Abstract

Moving upstairs or down the hall from the lobbies and common areas, we find that function continues to be the priority, by necessity, and there are fewer options for creating a pleasing ambience. We encourage families of the sickest patients to bring in items from home; quilts, blankets, family photos, flowers, plants, stuffed toys, and other items begin to soften the institutional appearance of the patient's room. We close the door, attempt to keep the area quiet, and post icons to alert staff about a need for privacy and minimal interruptions. Shielding the very sick or dying patient from unpleasant sights, smells, and noise is difficult to orchestrate.
I spent two nights in a hospital a year ago in a private room at the farthest end of the hall from the central nurses' desk (by prearrangement) after elective surgery.

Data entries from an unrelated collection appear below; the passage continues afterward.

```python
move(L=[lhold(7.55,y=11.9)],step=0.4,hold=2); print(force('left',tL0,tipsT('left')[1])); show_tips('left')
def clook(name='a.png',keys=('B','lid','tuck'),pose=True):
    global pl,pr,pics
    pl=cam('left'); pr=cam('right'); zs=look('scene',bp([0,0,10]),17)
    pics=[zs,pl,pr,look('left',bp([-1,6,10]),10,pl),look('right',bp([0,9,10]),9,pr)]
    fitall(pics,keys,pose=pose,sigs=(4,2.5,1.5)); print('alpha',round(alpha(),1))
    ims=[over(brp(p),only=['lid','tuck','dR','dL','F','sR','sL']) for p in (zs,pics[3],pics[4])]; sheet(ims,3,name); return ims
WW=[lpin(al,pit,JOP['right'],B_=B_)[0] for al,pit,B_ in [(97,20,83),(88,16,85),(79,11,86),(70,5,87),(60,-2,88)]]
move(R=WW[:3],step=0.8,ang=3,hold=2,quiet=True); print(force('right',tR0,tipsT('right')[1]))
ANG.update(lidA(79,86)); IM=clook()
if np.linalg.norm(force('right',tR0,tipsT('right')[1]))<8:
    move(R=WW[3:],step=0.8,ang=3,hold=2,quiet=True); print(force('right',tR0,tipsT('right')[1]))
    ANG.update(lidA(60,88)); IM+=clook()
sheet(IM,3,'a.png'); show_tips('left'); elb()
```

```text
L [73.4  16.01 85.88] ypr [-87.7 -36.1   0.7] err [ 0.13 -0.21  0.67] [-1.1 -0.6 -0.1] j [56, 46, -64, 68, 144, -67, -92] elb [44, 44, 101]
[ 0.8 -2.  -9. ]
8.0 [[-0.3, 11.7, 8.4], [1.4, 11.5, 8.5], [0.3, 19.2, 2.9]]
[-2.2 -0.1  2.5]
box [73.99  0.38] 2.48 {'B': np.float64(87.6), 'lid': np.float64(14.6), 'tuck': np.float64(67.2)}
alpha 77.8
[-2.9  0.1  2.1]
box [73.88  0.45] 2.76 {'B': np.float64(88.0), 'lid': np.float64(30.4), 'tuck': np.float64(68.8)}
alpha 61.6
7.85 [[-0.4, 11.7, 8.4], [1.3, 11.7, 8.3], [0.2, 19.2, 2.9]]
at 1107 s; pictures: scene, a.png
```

My only control of the lights was “on” or “off” (bright fluorescent or dark), and I could control noise by closing my room door, which muffled but did not eliminate the unit noise. I failed to bring my iPod to the hospital because I had expected only a one-night stay and that the effects of anesthesia and analgesics would help me accommodate to my nonhome environment. By the second night, completely alert and no longer under the influence of strong medications, I wakened repeatedly to innumerable unit noises and began counting the hours until I could go home and regain control of my environment.
It may not be feasible to reduce institutional noises due to the complexity and number of individuals involved. Thus, investigators at the MD Anderson Cancer Center explored preferences for background music versus ordinary sound in cancer patients, family caregivers, and health care staff on the inpatient palliative care unit and in the supportive care clinic. 3 Soft, relaxing instrumental music without voices, including jazz and classical music, was played during the day in corridors, at the desk, and in family or waiting rooms. Music was audible to inpatients if their room door was open. Patients, caregivers, and staff preferred background music to ordinary sound; differences in preferred music style were noted according to demographic characteristics. The authors emphasized that patient music style preferences, should be considered if music is used for patients.
As I read this carefully designed prospective study I imagined a very sick or dying patient who is too weak to protest or stop an unwanted music choice. I would be annoyed (very annoyed) if I was subjected to country music and could not get away or turn it off; no offense intended to country music aficionados. Hence, clinicians seeking to translate these findings must consider both an identification of the patient's music preference and a means of detecting when the music is annoying rather than soothing. I'll close with an important quote from the movie Blues Brothers: 4
Elwood: “What kind of music do you usually have here?”
Waitress: “Oh, we got both kinds. We got country and western.”